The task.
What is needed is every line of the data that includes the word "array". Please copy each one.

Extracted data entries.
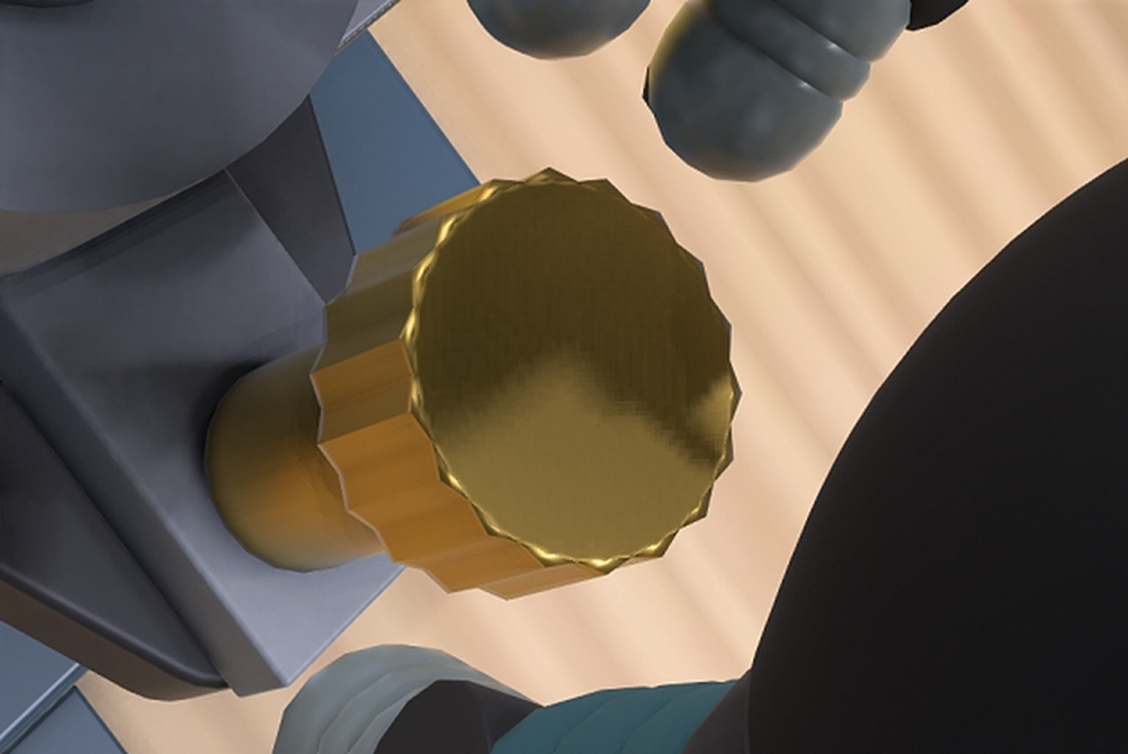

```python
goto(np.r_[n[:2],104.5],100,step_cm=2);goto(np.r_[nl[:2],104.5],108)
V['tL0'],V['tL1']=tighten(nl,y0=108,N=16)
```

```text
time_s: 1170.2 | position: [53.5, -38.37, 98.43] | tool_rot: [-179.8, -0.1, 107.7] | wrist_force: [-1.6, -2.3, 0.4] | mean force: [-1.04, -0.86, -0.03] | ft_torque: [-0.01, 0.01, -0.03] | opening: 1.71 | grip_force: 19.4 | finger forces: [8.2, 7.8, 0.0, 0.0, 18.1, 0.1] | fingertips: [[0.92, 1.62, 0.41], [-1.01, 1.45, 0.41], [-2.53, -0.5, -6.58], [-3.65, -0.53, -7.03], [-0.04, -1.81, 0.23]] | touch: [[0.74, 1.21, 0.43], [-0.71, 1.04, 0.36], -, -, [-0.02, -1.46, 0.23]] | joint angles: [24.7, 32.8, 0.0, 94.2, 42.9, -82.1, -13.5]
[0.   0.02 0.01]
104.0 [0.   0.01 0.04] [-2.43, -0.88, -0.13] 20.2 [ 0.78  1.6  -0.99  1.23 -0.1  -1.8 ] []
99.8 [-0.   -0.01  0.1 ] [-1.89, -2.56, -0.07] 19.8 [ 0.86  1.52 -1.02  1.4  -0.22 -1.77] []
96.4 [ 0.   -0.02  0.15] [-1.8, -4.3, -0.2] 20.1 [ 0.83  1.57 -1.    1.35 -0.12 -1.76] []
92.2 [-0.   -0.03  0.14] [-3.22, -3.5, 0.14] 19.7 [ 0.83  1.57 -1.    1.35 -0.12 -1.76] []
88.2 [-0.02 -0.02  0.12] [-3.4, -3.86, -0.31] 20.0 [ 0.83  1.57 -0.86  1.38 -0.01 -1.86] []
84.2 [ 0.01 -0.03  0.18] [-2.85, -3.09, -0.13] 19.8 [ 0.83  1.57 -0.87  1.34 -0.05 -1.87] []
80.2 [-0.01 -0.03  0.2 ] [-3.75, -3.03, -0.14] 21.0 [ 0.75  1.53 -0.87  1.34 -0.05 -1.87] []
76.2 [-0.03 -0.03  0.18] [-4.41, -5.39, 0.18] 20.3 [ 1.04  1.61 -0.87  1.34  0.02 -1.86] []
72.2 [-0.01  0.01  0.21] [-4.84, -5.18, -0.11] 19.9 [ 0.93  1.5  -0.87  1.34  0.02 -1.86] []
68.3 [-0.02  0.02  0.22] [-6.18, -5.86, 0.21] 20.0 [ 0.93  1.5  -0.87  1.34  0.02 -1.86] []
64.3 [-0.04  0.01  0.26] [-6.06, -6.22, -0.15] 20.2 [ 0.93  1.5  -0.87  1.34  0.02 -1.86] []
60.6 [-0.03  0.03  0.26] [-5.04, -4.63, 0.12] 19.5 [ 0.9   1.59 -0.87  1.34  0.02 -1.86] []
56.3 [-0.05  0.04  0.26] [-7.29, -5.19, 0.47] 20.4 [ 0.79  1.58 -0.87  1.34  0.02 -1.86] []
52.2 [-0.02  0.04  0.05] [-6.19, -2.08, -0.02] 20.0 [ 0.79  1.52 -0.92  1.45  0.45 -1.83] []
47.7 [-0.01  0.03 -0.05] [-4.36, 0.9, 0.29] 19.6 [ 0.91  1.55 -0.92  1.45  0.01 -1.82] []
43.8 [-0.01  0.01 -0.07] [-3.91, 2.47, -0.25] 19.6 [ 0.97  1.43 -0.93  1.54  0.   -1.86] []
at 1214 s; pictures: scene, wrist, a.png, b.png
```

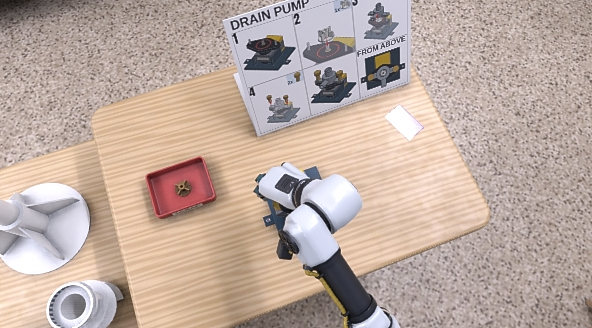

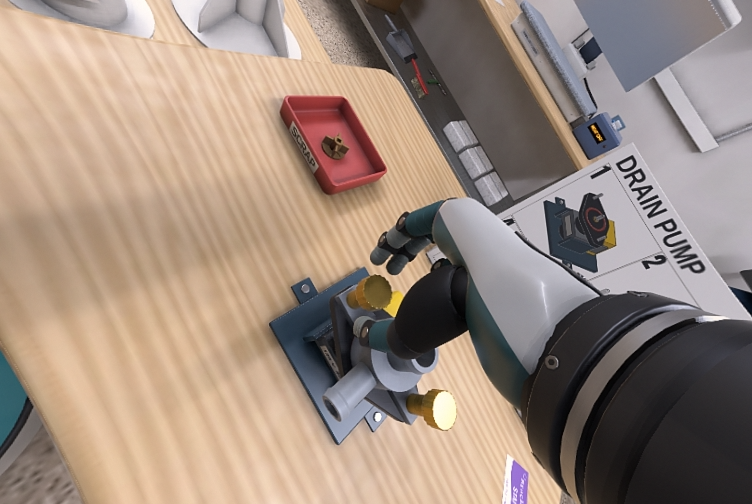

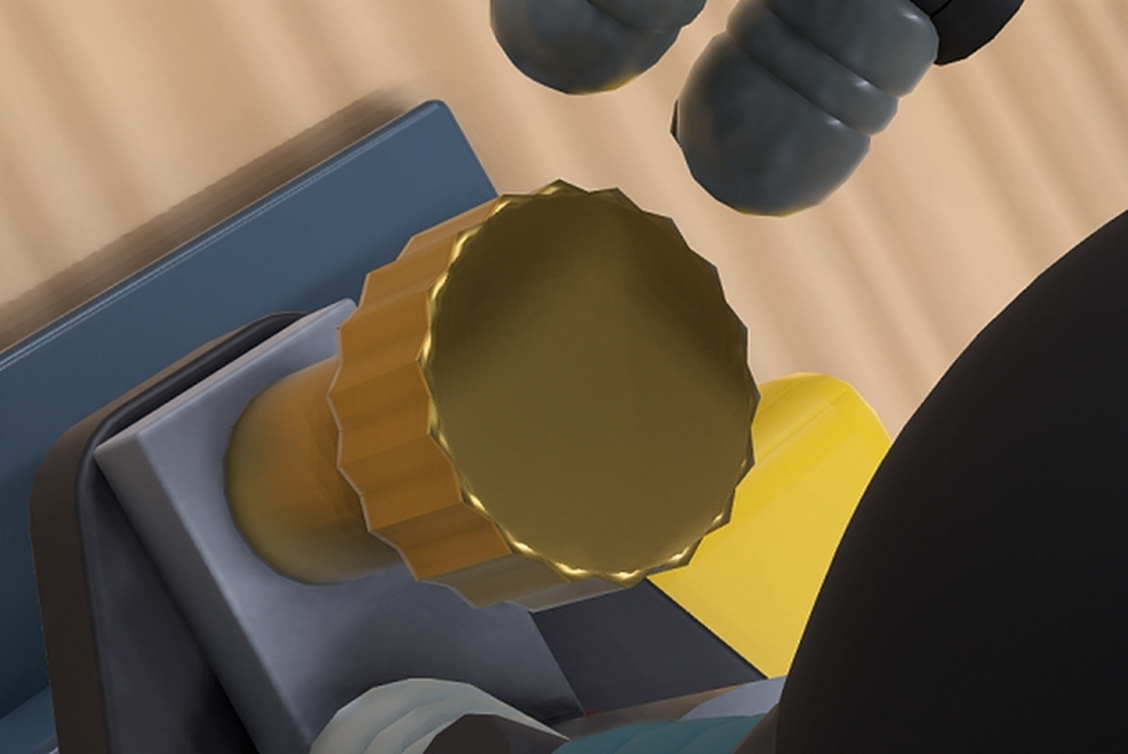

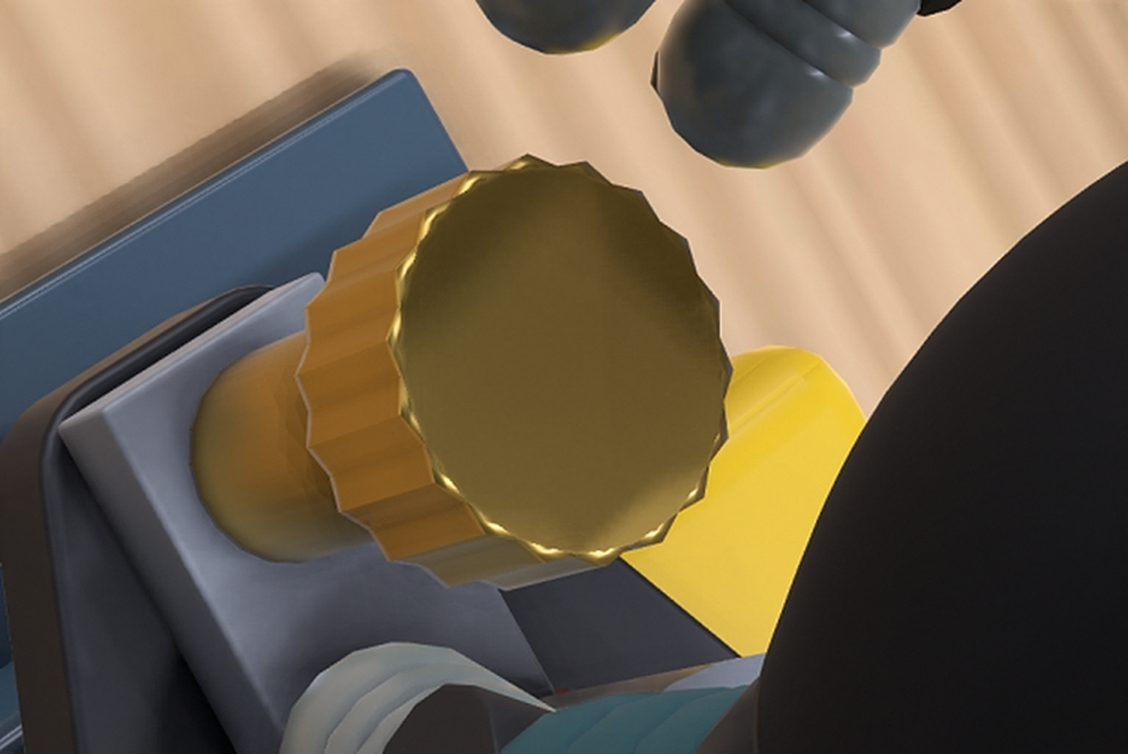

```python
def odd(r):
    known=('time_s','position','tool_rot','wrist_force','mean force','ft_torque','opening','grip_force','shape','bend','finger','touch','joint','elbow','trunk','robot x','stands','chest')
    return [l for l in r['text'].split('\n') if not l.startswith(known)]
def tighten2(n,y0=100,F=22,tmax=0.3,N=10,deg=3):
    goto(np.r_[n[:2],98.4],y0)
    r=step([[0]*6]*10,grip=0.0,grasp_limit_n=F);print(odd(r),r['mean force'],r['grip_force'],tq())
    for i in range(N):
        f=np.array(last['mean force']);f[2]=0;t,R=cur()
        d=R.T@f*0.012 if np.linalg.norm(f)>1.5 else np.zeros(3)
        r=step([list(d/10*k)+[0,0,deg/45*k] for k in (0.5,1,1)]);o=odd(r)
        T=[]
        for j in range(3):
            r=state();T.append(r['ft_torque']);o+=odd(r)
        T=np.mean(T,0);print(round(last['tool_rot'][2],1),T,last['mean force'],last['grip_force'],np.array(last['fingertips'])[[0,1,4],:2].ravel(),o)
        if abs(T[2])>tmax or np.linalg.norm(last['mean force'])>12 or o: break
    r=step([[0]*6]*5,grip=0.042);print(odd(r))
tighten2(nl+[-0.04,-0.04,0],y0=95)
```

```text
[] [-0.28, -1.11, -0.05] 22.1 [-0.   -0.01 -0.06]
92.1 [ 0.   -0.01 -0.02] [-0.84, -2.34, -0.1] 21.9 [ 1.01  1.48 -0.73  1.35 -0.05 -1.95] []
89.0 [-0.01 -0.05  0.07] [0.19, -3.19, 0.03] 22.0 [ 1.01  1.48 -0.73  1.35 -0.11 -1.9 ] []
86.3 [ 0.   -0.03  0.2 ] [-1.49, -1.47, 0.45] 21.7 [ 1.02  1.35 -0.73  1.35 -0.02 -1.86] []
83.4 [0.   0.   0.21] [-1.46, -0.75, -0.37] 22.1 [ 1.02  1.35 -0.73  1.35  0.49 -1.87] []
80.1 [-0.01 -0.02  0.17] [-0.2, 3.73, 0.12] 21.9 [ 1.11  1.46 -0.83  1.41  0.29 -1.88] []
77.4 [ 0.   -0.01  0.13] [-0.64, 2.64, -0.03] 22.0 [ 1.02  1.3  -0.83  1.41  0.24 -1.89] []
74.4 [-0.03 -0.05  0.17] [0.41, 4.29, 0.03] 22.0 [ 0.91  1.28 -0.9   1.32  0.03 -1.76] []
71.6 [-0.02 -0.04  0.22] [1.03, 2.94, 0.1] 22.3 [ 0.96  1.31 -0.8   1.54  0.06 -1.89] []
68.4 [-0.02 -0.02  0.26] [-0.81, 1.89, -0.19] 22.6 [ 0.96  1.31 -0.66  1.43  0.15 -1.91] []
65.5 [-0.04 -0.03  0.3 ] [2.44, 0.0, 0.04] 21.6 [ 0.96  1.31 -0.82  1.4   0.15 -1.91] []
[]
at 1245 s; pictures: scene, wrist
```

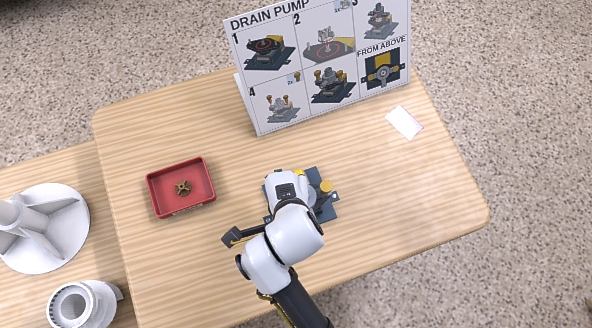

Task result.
        f=np.array(last['mean force']);f[2]=0;t,R=cur()
        T=np.mean(T,0);print(round(last['tool_rot'][2],1),T,last['mean force'],last['grip_force'],np.array(last['fingertips'])[[0,1,4],:2].ravel(),o)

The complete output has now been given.